The major demand placed on telecommunication systems is for more information-carrying capacity
because the volume of information produced (and required) increases rapidly.
Information-carrying capacity is proportional to channel (transmission) bandwidth.

What limits channel bandwidth? ----- The frequency of the signal carrier.
The higher the carrier’s frequency, the greater the channel bandwidth and the higher the information-
carrying capacity of the system.
The rule-of-thumb for estimating the transmission bandwidth is that its maximum value is approximately
10% of the carrier frequency. Hence, if an electrical signal uses a 1 GHz carrier, then its maximum
bandwidth is about 100 MHz.

What we have known about communication channel?
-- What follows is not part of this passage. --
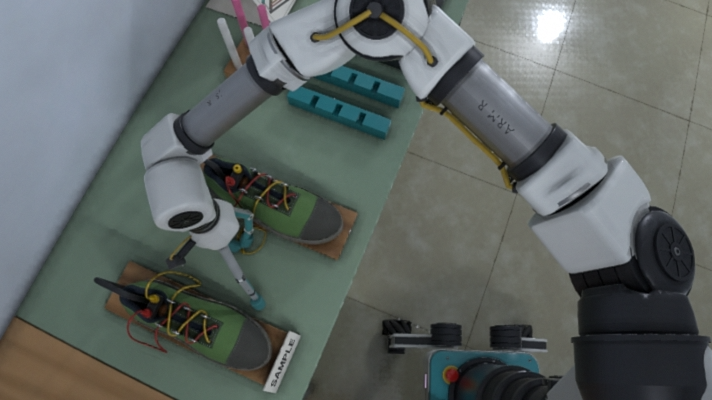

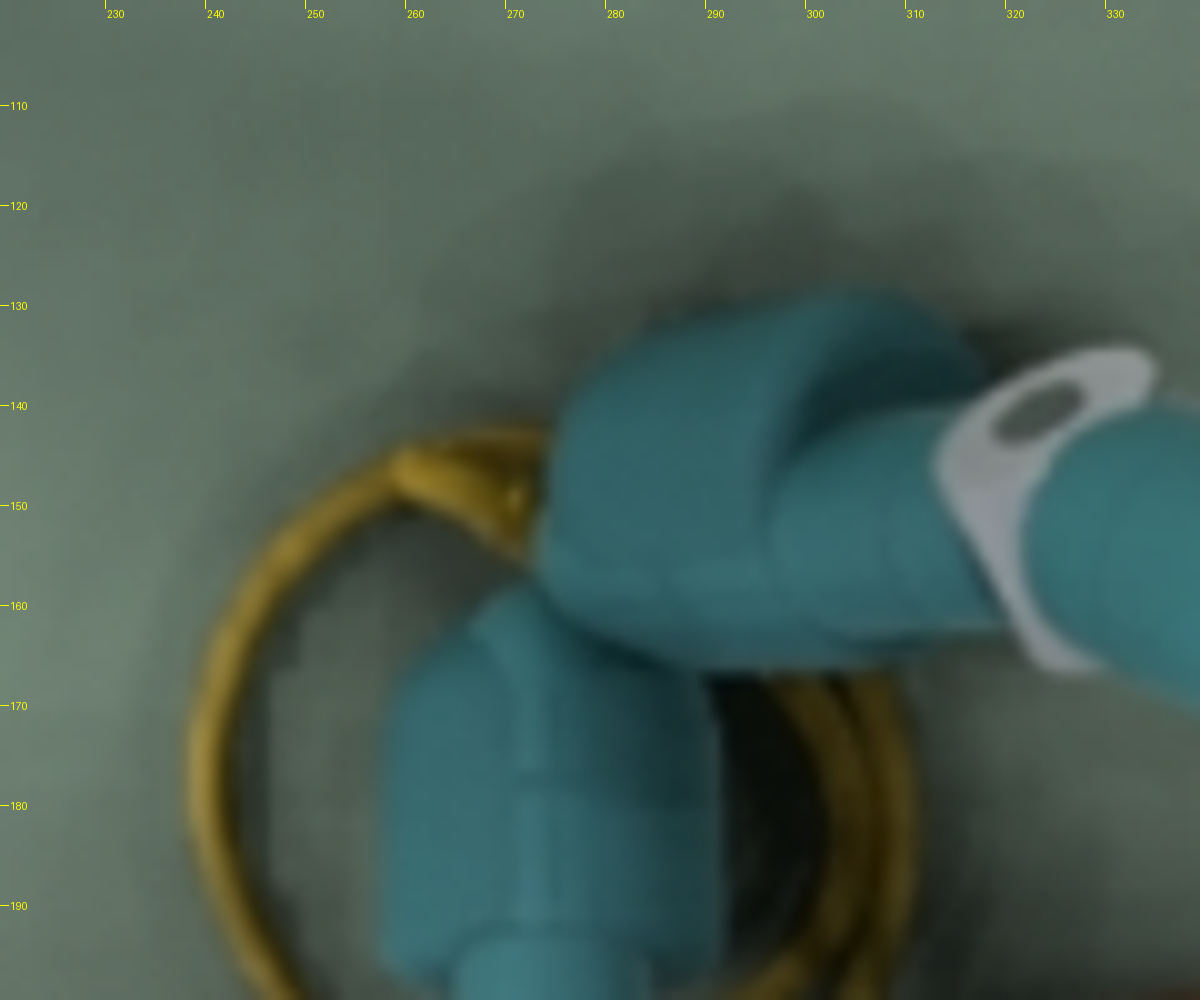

A copper wire can carry a signal up to several hundred kHz over several tens of kms of distance.
A coaxial cable can propagate a signal up to several hundreds of MHz.
Radio transmission is in the range of 500 kHz to 100 MHz. Microwaves, including satellite channels,
operate up to 100 GHz.
Optical communications uses light as the carrier; light frequency is between 100 and 1000 THz (T = 1012).
Therefore, optical systems have the largest capacity for information transmission.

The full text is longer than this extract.